For the LINQ approach, I'd rather see an open ended hook for allowing any required syntax, rather than only SQL-like syntax.

OTOH, re.compile and db_cursor.execute are two examples where no new mechanism is needed.  And you'd have to quote the new syntax somehow anyway since the Python parser wouldn't understand it...

Which makes me wonder if it really makes sense to try to overload these operators in order to generate some kind of mini-language, vs just using your own syntax like re.compile or db_cursor.execute does.

The one catch is that it is often nice to be able to refer to Python variables (at least; or perhaps full expressions) within the mini-language.  The db_cursor.execute is an example, and putting the placeholders in the SQL syntax with arguments later works, but gets tedious.  To be able to include Python expressions directly within the mini-language, the library implementing the new syntax would have to be able to translate the new syntax into Python and have it spliced into the code where it was used. Something like an intelligent macro expansion.  This means that the library's translation code has to be called from the Python compiler.

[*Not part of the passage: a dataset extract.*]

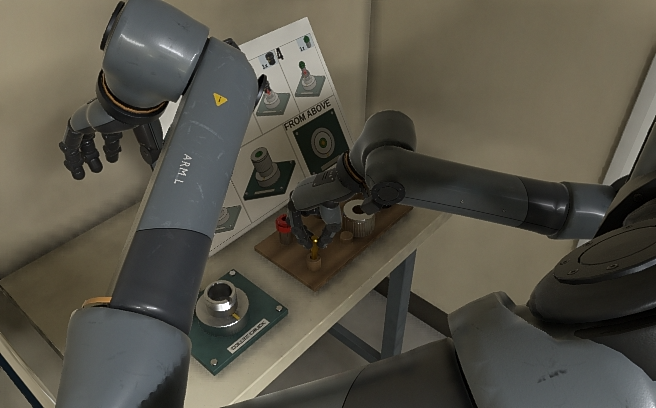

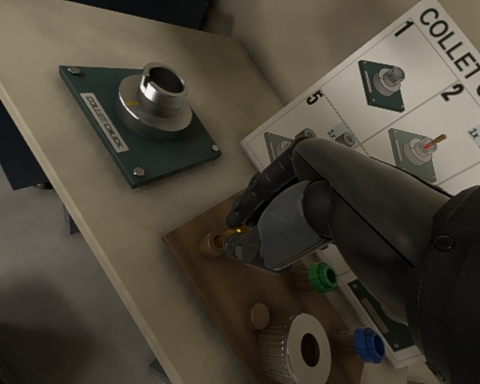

I'm not familiar enough with the compiler to know how crazy this is.  Mython tries to do something similar.

-Bruce


On Tue, Jul 27, 2010 at 10:02 AM, Guido van Rossum <guido@python.org> wrote:

Therefore I think the LINQ approach, which (IIUC) converts an
expression into a parse tree when certain syntax is encountered, and
calls a built-in method with that parse tree, would be a fresh breath
of air. No need deriding it just because Microsoft came up with it
first.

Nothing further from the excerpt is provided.